The crate is not a general BLAS replacement. It focuses on the small exact vector and matrix objects that geometry, predicates, solvers, and domain crates repeatedly need.

Hyper Ecosystem

hyperlattice is the object-algebra layer between scalar facts and topology/domain crates. It owns the fixed-size vector, matrix, point, shared-scale, and homogeneous projective carriers that predicate and geometry crates reuse.

  • hyperreal: exact rational, symbolic, and computable scalar arithmetic.
  • hyperlimit: exact predicates, escalation policy, and predicate provenance over lattice-owned objects.
  • hypercurve: planar curves, contours, regions, offsets, and boolean-boundary work.
  • hypertri: polygon triangulation, Delaunay, constrained Delaunay, and D-dimensional topology.
  • hypermesh: 3D mesh validation, topology, and exact-aware boolean preflight.
  • hyperbrep: retained BREP topology, planar surfaces, trim evidence, tessellation manifests, and mesh handoff reports.
  • hypersdf: signed-distance and implicit-field carriers with exact-aware sampling, classification, mesh, and voxel handoffs.
  • hypersolve: symbolic residuals, solver preparation, interval/root certification, and candidate replay.
  • hyperpath: routing, CAM, PCB path, provenance, and path-domain residual builders.
  • hypervoxel: exact-aware voxel frames, sparse-grid facts, and storage/adapter manifests.
  • hyperphysics: exact-aware materials, shapes, mass properties, contact, fields, and simulation handoff reports.
  • hypercircuit: circuit MNA carriers, exact residual replay, nonlinear-device reports, and electrothermal coupling.
  • hyperparts: source-attributed part, interface, process, and compatibility facts.
  • hyperpack: exact-aware packing models, proposal reports, and feasibility replay.
  • hyperevolution: exact-aware search, fitness, archive, and replay-policy carriers.
  • hyperdrc: PCB design-readiness checks and manufacturing package evidence.

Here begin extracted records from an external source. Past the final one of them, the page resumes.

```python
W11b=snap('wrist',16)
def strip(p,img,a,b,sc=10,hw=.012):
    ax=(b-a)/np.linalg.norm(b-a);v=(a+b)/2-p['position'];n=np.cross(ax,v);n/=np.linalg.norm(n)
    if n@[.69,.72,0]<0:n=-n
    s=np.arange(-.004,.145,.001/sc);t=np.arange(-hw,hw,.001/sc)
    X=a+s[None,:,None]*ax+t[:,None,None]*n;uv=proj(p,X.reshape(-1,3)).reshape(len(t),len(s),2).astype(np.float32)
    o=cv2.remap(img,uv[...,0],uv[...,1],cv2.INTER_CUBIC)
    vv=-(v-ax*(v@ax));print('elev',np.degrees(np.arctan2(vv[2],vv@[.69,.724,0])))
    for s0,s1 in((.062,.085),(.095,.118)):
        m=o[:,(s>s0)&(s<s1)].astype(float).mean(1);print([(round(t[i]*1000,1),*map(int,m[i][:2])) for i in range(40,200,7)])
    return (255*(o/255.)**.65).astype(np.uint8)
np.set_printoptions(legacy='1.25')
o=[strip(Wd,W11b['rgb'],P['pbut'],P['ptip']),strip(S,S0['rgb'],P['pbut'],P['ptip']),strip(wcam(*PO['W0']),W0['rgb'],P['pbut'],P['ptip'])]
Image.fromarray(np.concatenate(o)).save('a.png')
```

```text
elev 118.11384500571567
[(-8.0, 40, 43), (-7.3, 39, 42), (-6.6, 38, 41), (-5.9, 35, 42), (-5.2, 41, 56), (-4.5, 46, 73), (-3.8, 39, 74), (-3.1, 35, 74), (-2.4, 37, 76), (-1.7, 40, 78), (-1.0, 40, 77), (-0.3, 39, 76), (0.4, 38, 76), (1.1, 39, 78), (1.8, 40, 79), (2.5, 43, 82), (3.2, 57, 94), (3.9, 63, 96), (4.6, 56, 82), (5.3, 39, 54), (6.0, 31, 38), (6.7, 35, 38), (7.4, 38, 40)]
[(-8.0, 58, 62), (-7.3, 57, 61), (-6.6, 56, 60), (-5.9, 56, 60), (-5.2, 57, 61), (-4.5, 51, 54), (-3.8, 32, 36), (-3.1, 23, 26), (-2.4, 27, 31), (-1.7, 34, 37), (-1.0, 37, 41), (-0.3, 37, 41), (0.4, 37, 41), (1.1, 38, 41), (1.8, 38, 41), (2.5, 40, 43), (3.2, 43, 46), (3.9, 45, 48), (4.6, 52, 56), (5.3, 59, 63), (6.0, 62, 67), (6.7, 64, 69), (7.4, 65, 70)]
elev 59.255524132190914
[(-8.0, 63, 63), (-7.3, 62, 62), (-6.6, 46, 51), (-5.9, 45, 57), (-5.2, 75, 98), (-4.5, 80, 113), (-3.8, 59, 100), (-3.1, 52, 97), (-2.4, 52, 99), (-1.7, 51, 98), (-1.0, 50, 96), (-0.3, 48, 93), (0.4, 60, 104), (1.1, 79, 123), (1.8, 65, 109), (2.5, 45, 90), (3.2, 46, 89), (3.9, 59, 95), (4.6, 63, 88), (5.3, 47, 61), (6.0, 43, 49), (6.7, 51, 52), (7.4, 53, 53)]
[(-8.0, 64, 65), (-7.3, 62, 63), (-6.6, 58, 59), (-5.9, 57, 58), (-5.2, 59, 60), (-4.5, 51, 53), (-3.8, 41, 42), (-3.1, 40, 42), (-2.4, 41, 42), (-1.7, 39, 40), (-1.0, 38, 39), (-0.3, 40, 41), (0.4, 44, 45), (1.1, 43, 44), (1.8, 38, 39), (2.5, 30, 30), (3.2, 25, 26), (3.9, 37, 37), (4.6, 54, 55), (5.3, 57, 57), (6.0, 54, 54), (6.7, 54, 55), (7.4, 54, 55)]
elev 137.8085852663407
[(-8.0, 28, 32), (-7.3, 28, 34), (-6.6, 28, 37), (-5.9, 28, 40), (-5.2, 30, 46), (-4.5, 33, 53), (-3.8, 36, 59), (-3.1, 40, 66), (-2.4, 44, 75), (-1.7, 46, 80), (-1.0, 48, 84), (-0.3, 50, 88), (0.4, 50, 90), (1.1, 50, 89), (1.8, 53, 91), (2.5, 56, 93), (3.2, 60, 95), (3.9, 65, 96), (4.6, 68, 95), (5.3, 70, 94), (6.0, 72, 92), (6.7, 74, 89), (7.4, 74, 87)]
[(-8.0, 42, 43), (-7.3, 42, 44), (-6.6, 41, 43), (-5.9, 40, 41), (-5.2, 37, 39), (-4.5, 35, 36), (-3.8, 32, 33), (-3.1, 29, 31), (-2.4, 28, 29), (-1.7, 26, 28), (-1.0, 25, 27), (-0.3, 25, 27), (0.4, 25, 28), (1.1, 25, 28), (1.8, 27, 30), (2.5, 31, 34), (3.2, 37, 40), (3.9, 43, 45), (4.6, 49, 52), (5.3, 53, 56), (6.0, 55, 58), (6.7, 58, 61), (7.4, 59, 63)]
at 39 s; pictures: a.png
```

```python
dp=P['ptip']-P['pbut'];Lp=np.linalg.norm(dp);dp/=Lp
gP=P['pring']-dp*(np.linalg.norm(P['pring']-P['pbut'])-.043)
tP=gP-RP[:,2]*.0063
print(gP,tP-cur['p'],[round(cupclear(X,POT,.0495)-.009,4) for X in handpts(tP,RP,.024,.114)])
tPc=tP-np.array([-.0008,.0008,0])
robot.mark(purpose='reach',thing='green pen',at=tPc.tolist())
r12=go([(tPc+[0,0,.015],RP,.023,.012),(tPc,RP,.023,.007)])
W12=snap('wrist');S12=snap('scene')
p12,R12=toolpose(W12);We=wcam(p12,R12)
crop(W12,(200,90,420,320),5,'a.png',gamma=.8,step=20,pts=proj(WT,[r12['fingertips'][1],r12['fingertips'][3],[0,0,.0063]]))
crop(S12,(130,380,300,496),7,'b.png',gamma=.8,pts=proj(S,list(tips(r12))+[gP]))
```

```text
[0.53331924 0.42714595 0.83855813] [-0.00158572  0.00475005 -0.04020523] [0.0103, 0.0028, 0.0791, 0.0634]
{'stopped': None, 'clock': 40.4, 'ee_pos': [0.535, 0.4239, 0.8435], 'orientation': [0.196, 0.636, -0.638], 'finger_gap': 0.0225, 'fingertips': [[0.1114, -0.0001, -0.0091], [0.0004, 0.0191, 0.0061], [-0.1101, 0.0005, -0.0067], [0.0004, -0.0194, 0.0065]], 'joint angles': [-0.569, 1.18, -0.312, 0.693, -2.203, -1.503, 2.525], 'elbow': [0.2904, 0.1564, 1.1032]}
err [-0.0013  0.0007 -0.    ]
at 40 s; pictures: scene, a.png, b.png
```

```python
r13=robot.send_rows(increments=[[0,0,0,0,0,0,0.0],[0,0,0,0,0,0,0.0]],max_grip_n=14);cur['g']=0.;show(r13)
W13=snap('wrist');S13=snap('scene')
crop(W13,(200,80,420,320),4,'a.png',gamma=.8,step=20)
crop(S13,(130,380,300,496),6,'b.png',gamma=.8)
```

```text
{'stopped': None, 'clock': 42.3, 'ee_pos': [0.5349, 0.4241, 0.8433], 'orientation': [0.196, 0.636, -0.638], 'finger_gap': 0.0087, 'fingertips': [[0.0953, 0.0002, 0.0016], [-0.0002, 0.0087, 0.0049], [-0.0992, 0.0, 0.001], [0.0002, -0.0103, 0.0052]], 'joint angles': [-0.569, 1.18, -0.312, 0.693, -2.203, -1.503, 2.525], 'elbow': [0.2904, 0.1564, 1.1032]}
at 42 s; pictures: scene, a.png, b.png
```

Typical Linear-Algebra Problems

Small linear algebra sits on the fault line between performance and exactness. Floating matrices are fast but can hide singular pivots, near-zero determinants, and transform-kind assumptions. Full symbolic expansion preserves meaning but can grow before a caller knows whether a cheap structural fact was enough.

hyperlattice keeps objects small and facts local. Zero masks, homogeneous point/direction tags, determinant schedule hints, sparse support, shared-scale views, and prepared matrix cache summaries let callers skip known-zero work, choose exact reducers, and delay scalar canonicalization until a result is needed.

Main Types

  • Complex provides exact complex arithmetic and integer powers.
  • Vector2, Vector3, Vector4, homogeneous vector facts, shared-scale views, and signed-axis helpers describe small exact vectors.
  • Point2, Point3, Point2Facts, Point3Facts, PointSharedScaleView, and PointSharedScaleFacts keep point coordinates separate from vectors while preserving sparse support, shared-denominator schedules, known-zero masks, and one-hot facts.
  • ProjectivePlane3, Plane3Coefficients, HomogeneousPoint3, HomogeneousLine3, intersect_two_planes, intersect_three_planes, and intersect_homogeneous_line_plane keep exact 3D plane intersections in homogeneous form so affine division is delayed until a caller proves the point is finite.
  • Matrix3, Matrix4, transform handles, transformed-vector/matrix views, prepared matrix handles, and prepared right-divisor handles describe small exact matrices.
  • Matrix3StructuralFacts, Matrix4StructuralFacts, transform-kind enums, determinant schedule hints, and cache summaries preserve matrix structure.
  • Displacement2Facts, ProductTerm2Facts, ProductSum2Facts, and Orient2Facts expose exact 2D algebra facts for predicate and curve callers.
  • AbortSignal, BlasResult, checked result types, zero-status helpers, and scalar function wrappers provide fallible exact operations.

Precision Model

All native scalar, vector, complex, and matrix operations use Real. Primitive floats should appear only at named import/export, rendering, diagnostics, or interop edges. Checked operations reject definite-zero and unknown-zero divisors or pivots instead of rounding through a singular path.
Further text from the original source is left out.